Validation of the Surrogate Threshold Effect for Change in Bone Mineral Density as a Surrogate Endpoint for Fracture Outcomes: The FNIH-ASBMR SABRE Project

Abstract

The surrogate threshold effect (STE) is defined as the minimum treatment effect on a surrogate that is reliably predictive of a treatment effect on the clinical outcome. It provides a framework for implementing a clinical trial with a surrogate endpoint. The aim of this study was to update our previous analysis by validating the STE for change in total hip (TH) BMD as a surrogate for fracture risk reduction; the novelty of this study was this validation. To do so, we used individual patient data from 61,415 participants in 16 RCTs that evaluated bisphosphonates (nine trials), selective estrogen receptor modulators (four trials), denosumab (one trial), odanacatib (one trial), and teriparatide (one trial) to estimate trial-specific treatment effects on TH BMD and all, vertebral, hip, and nonvertebral fractures. We then conducted a random effects meta-regression of the log relative fracture risk reduction against 24-month change in TH BMD, and computed the STE as the intersection of the upper 95% prediction limit of this regression with the line of no fracture reduction. We validated the STE by checking whether the number of fractures in each trial provided 80% power and determining what proportion of trials with BMD changes ≥ STE reported significant reductions in fracture risk. We applied this analysis to (i) the trials on which we estimated the STE; and (ii) trials on which we did not estimate the STE. We found that the STEs for all, vertebral, hip, and nonvertebral fractures were 1.83%, 1.42%, 3.18%, and 2.13%, respectively. Among trials used to estimate STE, 27 of 28 were adequately powered, showed BMD effects exceeding the STE, and showed significant reductions in fracture risk. Among the validation set of 11 trials, 10 met these criteria. Thus STE differs by fracture type and has been validated in trials not used to develop the approach. © 2021 The Authors. Journal of Bone and Mineral Research published by Wiley Periodicals LLC on behalf of American Society for Bone and Mineral Research (ASBMR).

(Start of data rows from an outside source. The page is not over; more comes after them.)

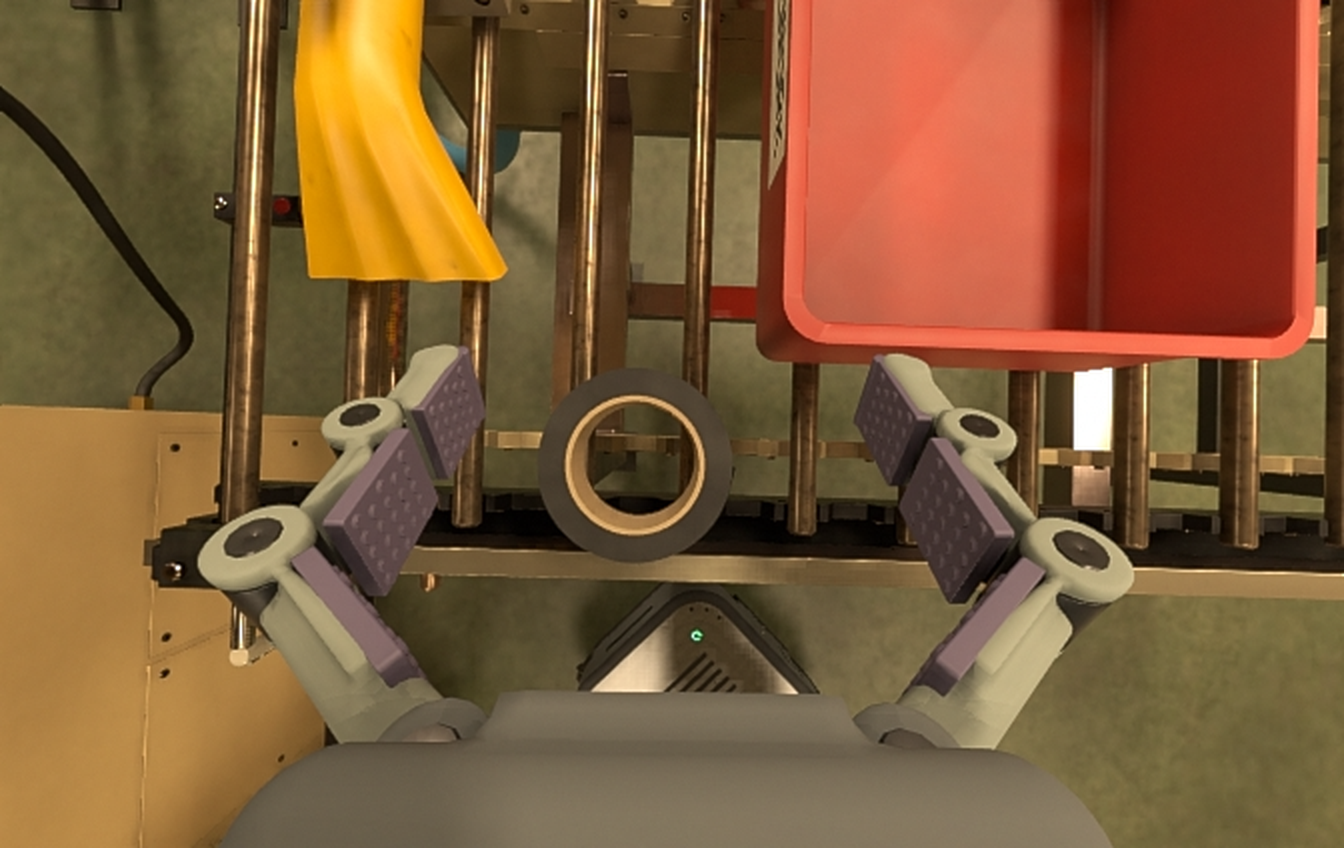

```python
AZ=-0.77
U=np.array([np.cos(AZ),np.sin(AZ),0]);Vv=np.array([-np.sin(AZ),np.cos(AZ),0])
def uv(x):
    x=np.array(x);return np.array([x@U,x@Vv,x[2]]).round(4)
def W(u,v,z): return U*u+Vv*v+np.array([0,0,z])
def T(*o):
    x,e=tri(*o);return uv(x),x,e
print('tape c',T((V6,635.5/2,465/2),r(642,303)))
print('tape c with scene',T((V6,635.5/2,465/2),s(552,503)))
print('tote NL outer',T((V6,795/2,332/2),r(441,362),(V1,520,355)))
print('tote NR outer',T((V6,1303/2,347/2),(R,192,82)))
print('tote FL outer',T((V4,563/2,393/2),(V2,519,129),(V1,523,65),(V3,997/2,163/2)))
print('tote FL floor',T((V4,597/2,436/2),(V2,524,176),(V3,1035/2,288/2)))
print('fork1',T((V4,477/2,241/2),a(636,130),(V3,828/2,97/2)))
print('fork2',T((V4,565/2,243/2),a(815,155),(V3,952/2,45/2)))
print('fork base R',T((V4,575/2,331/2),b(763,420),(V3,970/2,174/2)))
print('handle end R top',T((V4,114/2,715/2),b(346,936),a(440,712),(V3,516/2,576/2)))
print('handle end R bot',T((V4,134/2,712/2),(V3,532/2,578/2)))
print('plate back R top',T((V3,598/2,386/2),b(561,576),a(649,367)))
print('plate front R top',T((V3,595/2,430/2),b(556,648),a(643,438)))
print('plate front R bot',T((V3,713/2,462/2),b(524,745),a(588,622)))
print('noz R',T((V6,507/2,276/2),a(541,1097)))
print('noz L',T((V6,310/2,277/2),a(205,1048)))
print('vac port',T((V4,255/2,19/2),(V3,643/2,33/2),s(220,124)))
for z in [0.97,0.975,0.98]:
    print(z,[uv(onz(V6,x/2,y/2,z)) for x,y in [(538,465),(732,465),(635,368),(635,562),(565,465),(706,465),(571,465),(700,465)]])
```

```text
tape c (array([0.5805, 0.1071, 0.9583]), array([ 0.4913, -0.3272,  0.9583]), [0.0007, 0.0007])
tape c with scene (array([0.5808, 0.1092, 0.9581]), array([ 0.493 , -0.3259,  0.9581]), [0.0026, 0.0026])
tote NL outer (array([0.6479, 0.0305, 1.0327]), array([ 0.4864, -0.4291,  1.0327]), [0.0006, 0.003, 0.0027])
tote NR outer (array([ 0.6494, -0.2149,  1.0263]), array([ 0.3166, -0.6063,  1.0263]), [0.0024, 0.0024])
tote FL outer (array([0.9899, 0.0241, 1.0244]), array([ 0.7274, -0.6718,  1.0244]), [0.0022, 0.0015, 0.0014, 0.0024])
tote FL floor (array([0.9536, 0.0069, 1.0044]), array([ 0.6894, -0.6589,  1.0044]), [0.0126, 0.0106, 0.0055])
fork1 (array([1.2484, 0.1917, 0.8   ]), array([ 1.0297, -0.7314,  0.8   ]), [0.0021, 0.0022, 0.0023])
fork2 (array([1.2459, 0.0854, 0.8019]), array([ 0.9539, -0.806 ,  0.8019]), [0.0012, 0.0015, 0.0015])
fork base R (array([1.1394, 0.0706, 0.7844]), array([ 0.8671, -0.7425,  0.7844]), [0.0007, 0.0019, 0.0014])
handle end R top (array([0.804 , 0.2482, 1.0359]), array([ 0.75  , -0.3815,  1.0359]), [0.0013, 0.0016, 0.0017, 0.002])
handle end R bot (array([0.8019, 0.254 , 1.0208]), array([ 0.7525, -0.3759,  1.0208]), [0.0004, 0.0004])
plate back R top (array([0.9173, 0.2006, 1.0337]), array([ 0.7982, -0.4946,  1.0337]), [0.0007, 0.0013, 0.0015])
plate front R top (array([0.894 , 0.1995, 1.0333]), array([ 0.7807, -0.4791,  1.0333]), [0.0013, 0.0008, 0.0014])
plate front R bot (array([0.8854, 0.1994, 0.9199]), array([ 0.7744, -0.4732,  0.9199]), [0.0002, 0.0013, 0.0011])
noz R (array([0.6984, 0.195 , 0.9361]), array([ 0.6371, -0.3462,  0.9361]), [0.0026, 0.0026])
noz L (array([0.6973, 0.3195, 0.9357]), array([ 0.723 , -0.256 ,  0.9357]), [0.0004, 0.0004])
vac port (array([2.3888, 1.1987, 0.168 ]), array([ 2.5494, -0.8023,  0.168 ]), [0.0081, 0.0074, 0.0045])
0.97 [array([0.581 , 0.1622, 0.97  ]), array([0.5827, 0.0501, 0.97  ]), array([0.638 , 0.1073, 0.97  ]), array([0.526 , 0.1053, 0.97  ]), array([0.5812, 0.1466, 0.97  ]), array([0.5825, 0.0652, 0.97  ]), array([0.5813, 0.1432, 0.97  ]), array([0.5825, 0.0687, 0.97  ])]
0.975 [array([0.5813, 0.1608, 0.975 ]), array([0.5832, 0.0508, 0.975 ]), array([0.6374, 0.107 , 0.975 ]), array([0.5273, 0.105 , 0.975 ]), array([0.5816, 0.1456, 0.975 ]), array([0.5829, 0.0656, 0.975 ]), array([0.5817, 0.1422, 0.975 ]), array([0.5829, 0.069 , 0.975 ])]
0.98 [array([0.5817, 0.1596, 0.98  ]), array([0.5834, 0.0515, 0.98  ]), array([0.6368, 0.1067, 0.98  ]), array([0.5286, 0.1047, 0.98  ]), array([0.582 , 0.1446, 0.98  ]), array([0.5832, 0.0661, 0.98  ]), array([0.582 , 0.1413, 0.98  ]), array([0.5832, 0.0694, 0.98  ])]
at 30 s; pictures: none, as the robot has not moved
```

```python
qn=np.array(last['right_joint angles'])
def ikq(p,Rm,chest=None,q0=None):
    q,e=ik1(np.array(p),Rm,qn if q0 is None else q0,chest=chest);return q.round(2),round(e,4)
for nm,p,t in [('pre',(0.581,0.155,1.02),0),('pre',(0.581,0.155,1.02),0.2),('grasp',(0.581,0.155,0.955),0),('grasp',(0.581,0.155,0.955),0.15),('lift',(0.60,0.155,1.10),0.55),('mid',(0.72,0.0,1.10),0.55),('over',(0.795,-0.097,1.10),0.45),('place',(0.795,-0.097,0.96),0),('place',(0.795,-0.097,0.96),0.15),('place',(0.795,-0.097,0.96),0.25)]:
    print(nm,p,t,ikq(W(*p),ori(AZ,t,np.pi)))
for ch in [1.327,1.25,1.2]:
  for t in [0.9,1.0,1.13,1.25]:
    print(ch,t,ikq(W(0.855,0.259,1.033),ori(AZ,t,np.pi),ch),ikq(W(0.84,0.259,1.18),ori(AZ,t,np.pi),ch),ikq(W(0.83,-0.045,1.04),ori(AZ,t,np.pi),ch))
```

Keywords: BISPHOSPHONATES; BONE MINERAL DENSITY; FRACTURE; SELECTIVE ESTROGEN RECEPTOR MODULATORS; SURROGATE.

Fig 1

Relationship between difference in the change in total hip BMD between active and placebo groups at 24 months and the hazard or odds ratio of all, vertebral, hip and nonvertebral fractures. The red horizontal line is the ratio of 1 (no treatment effect) and the STE is the point where the upper 95% prediction limits intersects this line; eg, 1.83% for the all fracture outcome. The class of drugs is indicated in the legend. For each trial, the point estimates and 95% confidence intervals for relative risks are given and the numbers 1–16 relate to the studies listed in Table 1.